On another job, The feminine touch, Fusco brought to light how the torturers at Abu Ghraib prison were, at the same time, victimized because they had to use intimate facts like menstruation and body odor as weapons of torture; and later recalled that in 1970, when Angela Davis fled the United States, the police pursuing her arrested many women with Afro hairstyles, thinking she was her.
The exhibition ends with a series of works in which Fusco lists the journalists and environmental activists who were killed in 2023. Although she is not in the exhibition, she has already reacted to Donald Trump's return to power and his racist immigration policy. "The idea of seeing the growth of xenophobic attitudes in New York has shocked me greatly. I think the government is violating US laws and also norms that correspond to international laws on asylum and the treatment of refugees," she says.
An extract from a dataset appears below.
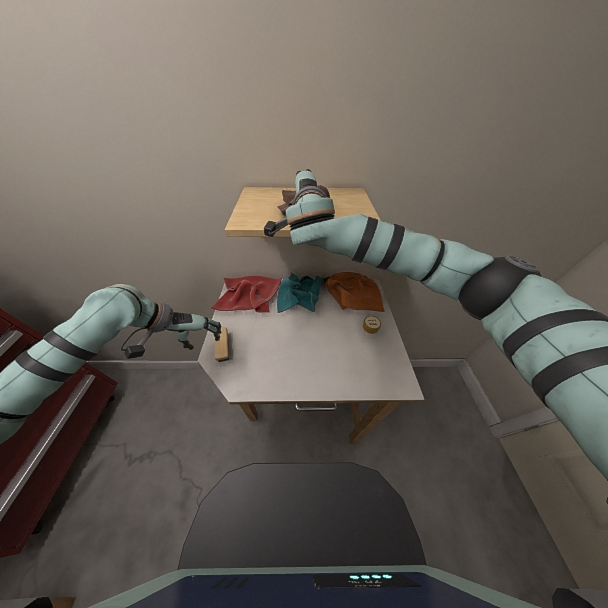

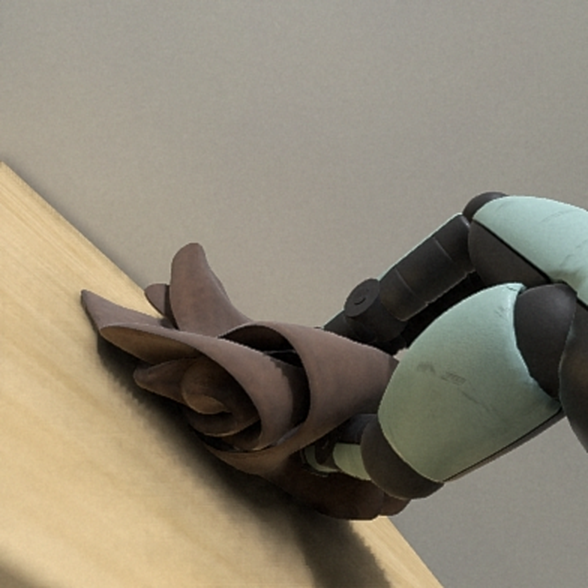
Since 2019, Fusco has collaborated with a group that serves refugees and helps them with the asylum process. However, he hasn't lost hope. "Despite the cowardice of Congress," the artist concludes, "despite the policies of the Trump administration, there are judges who have risen up, there are people who are opposing them, there is a press that is revealing all the mistakes being made; in other words, good does emerge, obviously it does not represent power."